Perrine Ablain (Syndicat des libraires d’Île-de-France) : « Défendre notre vision du métier »




Dans le commerce, il existe un Syndicat de la librairie française (SLF), qui représente très bien les intérêts des libraires... patrons. Mais voici que se crée un Syndicat des libraires ­d’Île-de-France (SLI), affilié à la CGT, qui ­s’adresse aux employées. Perrine Ablain, libraire au Genre urbain (Paris 20e), est une de ses ­fondatrices.

Comment est né le SLI ?

Tout est parti d’un cas précis : une libraire parisienne, confrontée à du harcèlement, a demandé de l’aide au SLF, sans aucun succès. Elle a cherché ailleurs... Et c’est la CGT-Commerce qui a répondu à l’appel, puis qui a accompagné la création du SLI. Les librairies indépendantes sont souvent des petites structures (en général moins de 11 employées), ce qui complique les rapports entre direction et salariées, mais aussi les liens entre nous ! Or on s’aperçoit vite, en discutant entre collègues, qu’on rencontre les mêmes problèmes : salaires bas, législation mal respectée (le paiement des heures sup’ n’est pas toujours assuré par exemple), harcèlement parfois.

Quel est la stratégie en vue ?

D’abord, se faire connaître ! Et informer sur la convention collective, sur nos droits, qui sont très souvent mal connus des employées (et même des patrons !). Il faut décloisonner les librairies, créer des liens entre nous. Pour commencer, on va se cantonner à l’Île-de-France. Notre deuxième objectif, c’est de dénoncer nos salaires, très bas rapportés au niveau d’études et à la charge de travail. C’est un problème récurrent dans le ­monde de la culture : on est censées être passionnées... et donc donner beaucoup en échange de peu. Nous voulons aussi lutter très fermement contre les situations malsaines permises par le face-à-face entre une ou un chef autoritaire qui se sent tout-puissant et une petite équipe effrayée à l’idée de « se griller » si elle se défend.

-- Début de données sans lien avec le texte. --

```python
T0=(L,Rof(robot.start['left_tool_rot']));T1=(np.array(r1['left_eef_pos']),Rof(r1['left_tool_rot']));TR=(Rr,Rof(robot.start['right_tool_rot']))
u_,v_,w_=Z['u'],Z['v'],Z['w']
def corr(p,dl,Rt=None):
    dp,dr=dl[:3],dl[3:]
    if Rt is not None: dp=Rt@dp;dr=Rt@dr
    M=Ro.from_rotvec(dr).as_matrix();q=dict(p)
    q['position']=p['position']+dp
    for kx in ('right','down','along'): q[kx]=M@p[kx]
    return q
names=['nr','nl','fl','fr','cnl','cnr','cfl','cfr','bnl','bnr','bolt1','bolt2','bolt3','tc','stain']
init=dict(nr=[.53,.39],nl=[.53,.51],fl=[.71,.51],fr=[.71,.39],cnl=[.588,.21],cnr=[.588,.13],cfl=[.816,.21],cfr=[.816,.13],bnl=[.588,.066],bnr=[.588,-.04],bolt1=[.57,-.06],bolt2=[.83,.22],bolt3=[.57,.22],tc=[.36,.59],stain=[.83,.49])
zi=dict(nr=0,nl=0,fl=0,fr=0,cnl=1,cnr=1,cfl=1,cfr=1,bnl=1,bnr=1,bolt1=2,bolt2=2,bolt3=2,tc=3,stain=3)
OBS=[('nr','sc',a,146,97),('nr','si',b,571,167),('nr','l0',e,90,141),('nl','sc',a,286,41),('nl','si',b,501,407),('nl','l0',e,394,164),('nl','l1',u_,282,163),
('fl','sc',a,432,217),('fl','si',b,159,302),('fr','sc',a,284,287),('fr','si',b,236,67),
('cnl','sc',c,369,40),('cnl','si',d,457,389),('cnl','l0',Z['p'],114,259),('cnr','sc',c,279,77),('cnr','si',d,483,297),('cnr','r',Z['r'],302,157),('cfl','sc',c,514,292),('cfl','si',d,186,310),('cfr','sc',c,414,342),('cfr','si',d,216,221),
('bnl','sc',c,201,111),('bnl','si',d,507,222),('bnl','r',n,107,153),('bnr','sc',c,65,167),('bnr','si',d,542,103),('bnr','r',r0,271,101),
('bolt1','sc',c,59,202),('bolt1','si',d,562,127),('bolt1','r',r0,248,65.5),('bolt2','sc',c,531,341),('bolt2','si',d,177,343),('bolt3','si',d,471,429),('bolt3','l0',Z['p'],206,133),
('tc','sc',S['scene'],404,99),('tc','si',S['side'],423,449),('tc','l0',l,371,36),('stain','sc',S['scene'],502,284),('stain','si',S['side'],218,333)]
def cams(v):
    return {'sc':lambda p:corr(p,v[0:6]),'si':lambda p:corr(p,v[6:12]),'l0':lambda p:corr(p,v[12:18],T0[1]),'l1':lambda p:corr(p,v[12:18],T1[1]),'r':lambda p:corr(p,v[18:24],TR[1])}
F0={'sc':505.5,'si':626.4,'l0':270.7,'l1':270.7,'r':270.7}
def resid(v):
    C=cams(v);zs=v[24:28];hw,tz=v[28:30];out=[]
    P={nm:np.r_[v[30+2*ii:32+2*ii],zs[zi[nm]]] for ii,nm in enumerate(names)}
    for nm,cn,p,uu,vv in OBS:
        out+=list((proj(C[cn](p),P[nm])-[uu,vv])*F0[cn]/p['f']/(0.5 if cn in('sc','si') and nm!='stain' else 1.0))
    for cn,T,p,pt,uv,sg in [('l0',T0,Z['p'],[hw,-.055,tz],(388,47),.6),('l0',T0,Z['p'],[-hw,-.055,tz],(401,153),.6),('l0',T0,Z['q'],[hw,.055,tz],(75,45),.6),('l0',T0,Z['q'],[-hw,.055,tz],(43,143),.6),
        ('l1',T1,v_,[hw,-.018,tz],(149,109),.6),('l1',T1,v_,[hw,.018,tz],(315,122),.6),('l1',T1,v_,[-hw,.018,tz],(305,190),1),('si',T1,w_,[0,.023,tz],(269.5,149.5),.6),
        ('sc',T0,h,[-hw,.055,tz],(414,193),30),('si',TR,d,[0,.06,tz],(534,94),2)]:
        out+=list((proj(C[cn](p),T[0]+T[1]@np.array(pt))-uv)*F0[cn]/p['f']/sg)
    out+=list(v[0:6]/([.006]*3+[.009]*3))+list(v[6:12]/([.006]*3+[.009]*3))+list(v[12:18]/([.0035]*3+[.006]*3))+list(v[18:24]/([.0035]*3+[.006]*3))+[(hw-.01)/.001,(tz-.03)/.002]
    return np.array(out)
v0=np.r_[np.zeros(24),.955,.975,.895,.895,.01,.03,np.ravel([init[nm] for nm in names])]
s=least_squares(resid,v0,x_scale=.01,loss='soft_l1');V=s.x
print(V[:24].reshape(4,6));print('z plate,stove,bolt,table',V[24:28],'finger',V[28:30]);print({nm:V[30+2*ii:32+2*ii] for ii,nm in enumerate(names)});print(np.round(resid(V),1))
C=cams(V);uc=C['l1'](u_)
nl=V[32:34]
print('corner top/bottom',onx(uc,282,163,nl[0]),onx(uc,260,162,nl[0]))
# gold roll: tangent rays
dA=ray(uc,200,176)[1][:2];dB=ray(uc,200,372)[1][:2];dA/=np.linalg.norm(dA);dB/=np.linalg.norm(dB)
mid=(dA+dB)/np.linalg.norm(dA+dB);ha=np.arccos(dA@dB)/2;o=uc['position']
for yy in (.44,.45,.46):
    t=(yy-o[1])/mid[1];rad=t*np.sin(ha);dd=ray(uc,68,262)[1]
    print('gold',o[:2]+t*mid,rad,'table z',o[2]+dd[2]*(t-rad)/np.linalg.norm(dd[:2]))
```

Ces situations sont hélas vraiment courantes. Enfin, le SLI défend une autre vision du métier, mis à mal par la surproduction éditoriale. Être libraire, c’est prendre le temps de lire, aller chercher les trésors des catalogues... pas simplement ranger les dernières nouveautés sur des étagères.

Et alors, comment on fait tout ça ?

Pour rassembler les libraires, on a créé une page Facebook et une liste mail. Le SLI a aussi l’intention d’organiser régulièrement des réunions publiques – nous avons fait plusieurs adhésions dès la première, fin mars. Et en ce moment, on travaille beaucoup sur les négociations des accords de branche ; c’est un très gros enjeu pour toutes et tous les salariées, qui se joue en commission paritaire. Or pour le moment, la CGT n’a que 4 sièges, et les autres syndicats présents (CFTC, CFDT, UNSA, FO, CFE-CGC) ne se font pas représenter par des libraires. Ça ne facilite pas les négociations ! A long terme, on espère peser davantage dans les élections professionnelles, pour lancer une dynamique vraiment favorable aux salariées des librairies.